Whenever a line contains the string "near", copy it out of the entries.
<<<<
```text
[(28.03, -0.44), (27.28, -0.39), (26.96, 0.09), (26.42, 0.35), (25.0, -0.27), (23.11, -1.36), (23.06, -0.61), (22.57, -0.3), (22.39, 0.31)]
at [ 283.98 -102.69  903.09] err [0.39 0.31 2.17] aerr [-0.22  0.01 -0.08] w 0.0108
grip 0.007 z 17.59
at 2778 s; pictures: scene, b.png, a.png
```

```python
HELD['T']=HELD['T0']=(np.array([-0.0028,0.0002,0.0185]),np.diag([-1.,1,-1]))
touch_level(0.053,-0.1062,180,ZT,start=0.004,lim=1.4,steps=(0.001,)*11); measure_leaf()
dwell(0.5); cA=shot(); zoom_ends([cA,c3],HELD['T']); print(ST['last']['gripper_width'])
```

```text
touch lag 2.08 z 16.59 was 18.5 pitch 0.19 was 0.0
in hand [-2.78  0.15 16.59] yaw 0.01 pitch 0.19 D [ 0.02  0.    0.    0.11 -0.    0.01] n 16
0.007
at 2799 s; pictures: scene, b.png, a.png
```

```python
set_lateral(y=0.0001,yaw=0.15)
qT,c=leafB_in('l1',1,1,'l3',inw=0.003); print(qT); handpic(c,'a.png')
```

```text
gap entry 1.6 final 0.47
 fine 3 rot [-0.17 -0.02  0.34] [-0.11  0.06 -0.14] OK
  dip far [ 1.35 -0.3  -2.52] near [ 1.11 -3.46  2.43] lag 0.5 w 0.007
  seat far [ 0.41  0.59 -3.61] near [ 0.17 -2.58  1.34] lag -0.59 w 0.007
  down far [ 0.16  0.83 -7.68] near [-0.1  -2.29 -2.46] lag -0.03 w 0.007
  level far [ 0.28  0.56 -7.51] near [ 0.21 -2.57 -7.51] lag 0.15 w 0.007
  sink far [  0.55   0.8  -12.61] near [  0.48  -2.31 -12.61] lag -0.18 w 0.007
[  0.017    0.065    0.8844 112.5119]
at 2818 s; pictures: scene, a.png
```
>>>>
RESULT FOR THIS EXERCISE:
  dip far [ 1.35 -0.3  -2.52] near [ 1.11 -3.46  2.43] lag 0.5 w 0.007
  seat far [ 0.41  0.59 -3.61] near [ 0.17 -2.58  1.34] lag -0.59 w 0.007
  down far [ 0.16  0.83 -7.68] near [-0.1  -2.29 -2.46] lag -0.03 w 0.007
  level far [ 0.28  0.56 -7.51] near [ 0.21 -2.57 -7.51] lag 0.15 w 0.007
  sink far [  0.55   0.8  -12.61] near [  0.48  -2.31 -12.61] lag -0.18 w 0.007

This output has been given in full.